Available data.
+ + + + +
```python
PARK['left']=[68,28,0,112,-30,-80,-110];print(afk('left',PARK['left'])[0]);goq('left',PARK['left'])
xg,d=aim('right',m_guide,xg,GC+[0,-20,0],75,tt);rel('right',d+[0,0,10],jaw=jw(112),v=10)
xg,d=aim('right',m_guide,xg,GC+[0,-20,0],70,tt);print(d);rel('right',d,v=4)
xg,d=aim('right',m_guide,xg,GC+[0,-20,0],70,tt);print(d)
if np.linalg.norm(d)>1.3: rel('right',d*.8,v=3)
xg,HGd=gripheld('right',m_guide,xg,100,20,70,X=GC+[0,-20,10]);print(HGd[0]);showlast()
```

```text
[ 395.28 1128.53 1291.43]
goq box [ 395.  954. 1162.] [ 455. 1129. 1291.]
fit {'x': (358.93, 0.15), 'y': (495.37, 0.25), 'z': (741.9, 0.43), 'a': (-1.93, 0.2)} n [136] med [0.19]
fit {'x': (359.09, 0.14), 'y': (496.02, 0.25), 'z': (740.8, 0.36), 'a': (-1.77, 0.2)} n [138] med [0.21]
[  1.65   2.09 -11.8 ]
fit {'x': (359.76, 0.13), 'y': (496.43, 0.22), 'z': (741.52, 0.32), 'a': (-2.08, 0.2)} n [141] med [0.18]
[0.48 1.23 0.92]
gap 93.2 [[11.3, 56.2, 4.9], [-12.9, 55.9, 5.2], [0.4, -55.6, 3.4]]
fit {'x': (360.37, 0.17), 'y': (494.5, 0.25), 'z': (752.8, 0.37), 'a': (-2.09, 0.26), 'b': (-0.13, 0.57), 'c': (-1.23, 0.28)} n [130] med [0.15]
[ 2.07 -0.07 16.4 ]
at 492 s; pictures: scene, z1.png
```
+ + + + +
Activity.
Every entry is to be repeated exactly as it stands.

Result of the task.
```python
PARK['left']=[68,28,0,112,-30,-80,-110];print(afk('left',PARK['left'])[0]);goq('left',PARK['left'])
xg,d=aim('right',m_guide,xg,GC+[0,-20,0],75,tt);rel('right',d+[0,0,10],jaw=jw(112),v=10)
xg,d=aim('right',m_guide,xg,GC+[0,-20,0],70,tt);print(d);rel('right',d,v=4)
xg,d=aim('right',m_guide,xg,GC+[0,-20,0],70,tt);print(d)
if np.linalg.norm(d)>1.3: rel('right',d*.8,v=3)
xg,HGd=gripheld('right',m_guide,xg,100,20,70,X=GC+[0,-20,10]);print(HGd[0]);showlast()
```

```text
[ 395.28 1128.53 1291.43]
goq box [ 395.  954. 1162.] [ 455. 1129. 1291.]
fit {'x': (358.93, 0.15), 'y': (495.37, 0.25), 'z': (741.9, 0.43), 'a': (-1.93, 0.2)} n [136] med [0.19]
fit {'x': (359.09, 0.14), 'y': (496.02, 0.25), 'z': (740.8, 0.36), 'a': (-1.77, 0.2)} n [138] med [0.21]
[  1.65   2.09 -11.8 ]
fit {'x': (359.76, 0.13), 'y': (496.43, 0.22), 'z': (741.52, 0.32), 'a': (-2.08, 0.2)} n [141] med [0.18]
[0.48 1.23 0.92]
gap 93.2 [[11.3, 56.2, 4.9], [-12.9, 55.9, 5.2], [0.4, -55.6, 3.4]]
fit {'x': (360.37, 0.17), 'y': (494.5, 0.25), 'z': (752.8, 0.37), 'a': (-2.09, 0.26), 'b': (-0.13, 0.57), 'c': (-1.23, 0.28)} n [130] med [0.15]
[ 2.07 -0.07 16.4 ]
at 492 s; pictures: scene, z1.png
```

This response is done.